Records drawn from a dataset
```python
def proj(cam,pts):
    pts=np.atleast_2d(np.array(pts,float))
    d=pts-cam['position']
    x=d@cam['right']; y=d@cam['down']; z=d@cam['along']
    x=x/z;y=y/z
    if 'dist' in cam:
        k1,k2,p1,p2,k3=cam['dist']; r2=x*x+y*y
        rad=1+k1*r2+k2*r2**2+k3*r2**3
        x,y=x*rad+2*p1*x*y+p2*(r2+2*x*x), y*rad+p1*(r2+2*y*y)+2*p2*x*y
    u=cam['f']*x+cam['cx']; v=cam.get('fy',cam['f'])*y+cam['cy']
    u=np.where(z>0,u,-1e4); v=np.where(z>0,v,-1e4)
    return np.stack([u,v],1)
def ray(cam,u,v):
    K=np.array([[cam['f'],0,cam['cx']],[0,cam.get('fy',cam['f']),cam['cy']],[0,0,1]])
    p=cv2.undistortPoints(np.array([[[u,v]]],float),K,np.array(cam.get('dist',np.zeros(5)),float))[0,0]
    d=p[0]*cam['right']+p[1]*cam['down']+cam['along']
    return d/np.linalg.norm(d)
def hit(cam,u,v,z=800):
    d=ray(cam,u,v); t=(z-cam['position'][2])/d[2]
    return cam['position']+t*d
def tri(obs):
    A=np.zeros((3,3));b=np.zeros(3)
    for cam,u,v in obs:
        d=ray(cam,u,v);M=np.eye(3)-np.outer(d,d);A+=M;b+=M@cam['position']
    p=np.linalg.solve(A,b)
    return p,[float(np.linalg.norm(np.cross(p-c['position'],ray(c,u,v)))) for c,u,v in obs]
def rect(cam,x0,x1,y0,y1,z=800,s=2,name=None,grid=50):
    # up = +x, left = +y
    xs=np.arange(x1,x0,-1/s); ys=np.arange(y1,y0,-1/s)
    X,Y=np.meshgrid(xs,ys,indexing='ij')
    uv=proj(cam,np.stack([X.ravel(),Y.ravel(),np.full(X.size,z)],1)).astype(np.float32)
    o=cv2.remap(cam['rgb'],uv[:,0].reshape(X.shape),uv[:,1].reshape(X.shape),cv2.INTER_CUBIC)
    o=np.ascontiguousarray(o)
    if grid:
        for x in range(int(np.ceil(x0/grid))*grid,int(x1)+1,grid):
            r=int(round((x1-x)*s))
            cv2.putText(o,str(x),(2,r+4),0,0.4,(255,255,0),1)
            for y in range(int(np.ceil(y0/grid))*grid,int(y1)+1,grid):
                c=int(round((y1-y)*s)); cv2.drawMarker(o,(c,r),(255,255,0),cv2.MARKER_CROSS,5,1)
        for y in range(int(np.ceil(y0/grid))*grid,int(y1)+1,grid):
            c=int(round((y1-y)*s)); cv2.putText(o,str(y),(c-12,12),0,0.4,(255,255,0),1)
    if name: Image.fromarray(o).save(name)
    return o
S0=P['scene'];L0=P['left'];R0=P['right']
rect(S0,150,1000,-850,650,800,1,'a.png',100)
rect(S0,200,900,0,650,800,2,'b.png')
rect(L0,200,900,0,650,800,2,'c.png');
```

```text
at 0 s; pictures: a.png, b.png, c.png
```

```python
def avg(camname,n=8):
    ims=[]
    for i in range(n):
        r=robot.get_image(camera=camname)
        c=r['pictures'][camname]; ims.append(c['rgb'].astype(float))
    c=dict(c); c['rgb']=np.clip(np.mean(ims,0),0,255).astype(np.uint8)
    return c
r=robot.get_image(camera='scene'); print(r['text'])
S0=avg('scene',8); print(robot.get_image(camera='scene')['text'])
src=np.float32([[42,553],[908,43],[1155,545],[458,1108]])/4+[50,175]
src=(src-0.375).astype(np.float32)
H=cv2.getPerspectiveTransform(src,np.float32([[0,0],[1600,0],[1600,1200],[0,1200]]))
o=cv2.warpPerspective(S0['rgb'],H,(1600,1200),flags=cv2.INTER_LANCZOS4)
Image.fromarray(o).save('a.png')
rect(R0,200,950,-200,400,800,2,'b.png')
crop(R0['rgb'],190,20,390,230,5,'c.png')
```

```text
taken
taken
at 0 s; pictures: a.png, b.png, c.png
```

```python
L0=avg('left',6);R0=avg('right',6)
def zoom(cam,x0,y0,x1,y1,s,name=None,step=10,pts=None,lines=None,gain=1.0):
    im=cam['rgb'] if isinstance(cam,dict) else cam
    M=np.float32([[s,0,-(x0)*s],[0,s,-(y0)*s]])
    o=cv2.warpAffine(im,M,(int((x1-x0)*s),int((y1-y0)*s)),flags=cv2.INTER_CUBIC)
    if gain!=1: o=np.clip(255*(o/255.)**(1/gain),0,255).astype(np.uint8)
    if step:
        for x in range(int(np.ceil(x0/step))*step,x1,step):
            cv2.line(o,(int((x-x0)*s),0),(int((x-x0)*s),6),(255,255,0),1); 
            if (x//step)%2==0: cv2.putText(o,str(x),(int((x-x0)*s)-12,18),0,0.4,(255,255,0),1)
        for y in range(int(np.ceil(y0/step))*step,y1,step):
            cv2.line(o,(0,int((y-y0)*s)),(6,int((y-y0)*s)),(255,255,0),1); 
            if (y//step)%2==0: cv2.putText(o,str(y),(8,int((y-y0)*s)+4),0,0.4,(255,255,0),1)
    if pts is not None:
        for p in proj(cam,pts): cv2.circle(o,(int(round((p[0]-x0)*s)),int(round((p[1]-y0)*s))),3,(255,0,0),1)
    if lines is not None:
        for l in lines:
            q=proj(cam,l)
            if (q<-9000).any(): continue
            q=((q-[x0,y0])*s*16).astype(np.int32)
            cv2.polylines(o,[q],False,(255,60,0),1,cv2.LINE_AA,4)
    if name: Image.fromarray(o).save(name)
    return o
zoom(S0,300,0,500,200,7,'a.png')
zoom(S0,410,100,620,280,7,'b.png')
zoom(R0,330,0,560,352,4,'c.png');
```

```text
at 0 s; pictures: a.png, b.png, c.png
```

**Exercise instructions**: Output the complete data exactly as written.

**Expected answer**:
```python
def proj(cam,pts):
    pts=np.atleast_2d(np.array(pts,float))
    d=pts-cam['position']
    x=d@cam['right']; y=d@cam['down']; z=d@cam['along']
    x=x/z;y=y/z
    if 'dist' in cam:
        k1,k2,p1,p2,k3=cam['dist']; r2=x*x+y*y
        rad=1+k1*r2+k2*r2**2+k3*r2**3
        x,y=x*rad+2*p1*x*y+p2*(r2+2*x*x), y*rad+p1*(r2+2*y*y)+2*p2*x*y
    u=cam['f']*x+cam['cx']; v=cam.get('fy',cam['f'])*y+cam['cy']
    u=np.where(z>0,u,-1e4); v=np.where(z>0,v,-1e4)
    return np.stack([u,v],1)
def ray(cam,u,v):
    K=np.array([[cam['f'],0,cam['cx']],[0,cam.get('fy',cam['f']),cam['cy']],[0,0,1]])
    p=cv2.undistortPoints(np.array([[[u,v]]],float),K,np.array(cam.get('dist',np.zeros(5)),float))[0,0]
    d=p[0]*cam['right']+p[1]*cam['down']+cam['along']
    return d/np.linalg.norm(d)
def hit(cam,u,v,z=800):
    d=ray(cam,u,v); t=(z-cam['position'][2])/d[2]
    return cam['position']+t*d
def tri(obs):
    A=np.zeros((3,3));b=np.zeros(3)
    for cam,u,v in obs:
        d=ray(cam,u,v);M=np.eye(3)-np.outer(d,d);A+=M;b+=M@cam['position']
    p=np.linalg.solve(A,b)
    return p,[float(np.linalg.norm(np.cross(p-c['position'],ray(c,u,v)))) for c,u,v in obs]
def rect(cam,x0,x1,y0,y1,z=800,s=2,name=None,grid=50):
    # up = +x, left = +y
    xs=np.arange(x1,x0,-1/s); ys=np.arange(y1,y0,-1/s)
    X,Y=np.meshgrid(xs,ys,indexing='ij')
    uv=proj(cam,np.stack([X.ravel(),Y.ravel(),np.full(X.size,z)],1)).astype(np.float32)
    o=cv2.remap(cam['rgb'],uv[:,0].reshape(X.shape),uv[:,1].reshape(X.shape),cv2.INTER_CUBIC)
    o=np.ascontiguousarray(o)
    if grid:
        for x in range(int(np.ceil(x0/grid))*grid,int(x1)+1,grid):
            r=int(round((x1-x)*s))
            cv2.putText(o,str(x),(2,r+4),0,0.4,(255,255,0),1)
            for y in range(int(np.ceil(y0/grid))*grid,int(y1)+1,grid):
                c=int(round((y1-y)*s)); cv2.drawMarker(o,(c,r),(255,255,0),cv2.MARKER_CROSS,5,1)
        for y in range(int(np.ceil(y0/grid))*grid,int(y1)+1,grid):
            c=int(round((y1-y)*s)); cv2.putText(o,str(y),(c-12,12),0,0.4,(255,255,0),1)
    if name: Image.fromarray(o).save(name)
    return o
S0=P['scene'];L0=P['left'];R0=P['right']
rect(S0,150,1000,-850,650,800,1,'a.png',100)
rect(S0,200,900,0,650,800,2,'b.png')
rect(L0,200,900,0,650,800,2,'c.png');
```

```text
at 0 s; pictures: a.png, b.png, c.png
```

```python
def avg(camname,n=8):
    ims=[]
    for i in range(n):
        r=robot.get_image(camera=camname)
        c=r['pictures'][camname]; ims.append(c['rgb'].astype(float))
    c=dict(c); c['rgb']=np.clip(np.mean(ims,0),0,255).astype(np.uint8)
    return c
r=robot.get_image(camera='scene'); print(r['text'])
S0=avg('scene',8); print(robot.get_image(camera='scene')['text'])
src=np.float32([[42,553],[908,43],[1155,545],[458,1108]])/4+[50,175]
src=(src-0.375).astype(np.float32)
H=cv2.getPerspectiveTransform(src,np.float32([[0,0],[1600,0],[1600,1200],[0,1200]]))
o=cv2.warpPerspective(S0['rgb'],H,(1600,1200),flags=cv2.INTER_LANCZOS4)
Image.fromarray(o).save('a.png')
rect(R0,200,950,-200,400,800,2,'b.png')
crop(R0['rgb'],190,20,390,230,5,'c.png')
```

```text
taken
taken
at 0 s; pictures: a.png, b.png, c.png
```

```python
L0=avg('left',6);R0=avg('right',6)
def zoom(cam,x0,y0,x1,y1,s,name=None,step=10,pts=None,lines=None,gain=1.0):
    im=cam['rgb'] if isinstance(cam,dict) else cam
    M=np.float32([[s,0,-(x0)*s],[0,s,-(y0)*s]])
    o=cv2.warpAffine(im,M,(int((x1-x0)*s),int((y1-y0)*s)),flags=cv2.INTER_CUBIC)
    if gain!=1: o=np.clip(255*(o/255.)**(1/gain),0,255).astype(np.uint8)
    if step:
        for x in range(int(np.ceil(x0/step))*step,x1,step):
            cv2.line(o,(int((x-x0)*s),0),(int((x-x0)*s),6),(255,255,0),1); 
            if (x//step)%2==0: cv2.putText(o,str(x),(int((x-x0)*s)-12,18),0,0.4,(255,255,0),1)
        for y in range(int(np.ceil(y0/step))*step,y1,step):
            cv2.line(o,(0,int((y-y0)*s)),(6,int((y-y0)*s)),(255,255,0),1); 
            if (y//step)%2==0: cv2.putText(o,str(y),(8,int((y-y0)*s)+4),0,0.4,(255,255,0),1)
    if pts is not None:
        for p in proj(cam,pts): cv2.circle(o,(int(round((p[0]-x0)*s)),int(round((p[1]-y0)*s))),3,(255,0,0),1)
    if lines is not None:
        for l in lines:
            q=proj(cam,l)
            if (q<-9000).any(): continue
            q=((q-[x0,y0])*s*16).astype(np.int32)
            cv2.polylines(o,[q],False,(255,60,0),1,cv2.LINE_AA,4)
    if name: Image.fromarray(o).save(name)
    return o
zoom(S0,300,0,500,200,7,'a.png')
zoom(S0,410,100,620,280,7,'b.png')
zoom(R0,330,0,560,352,4,'c.png');
```

```text
at 0 s; pictures: a.png, b.png, c.png
```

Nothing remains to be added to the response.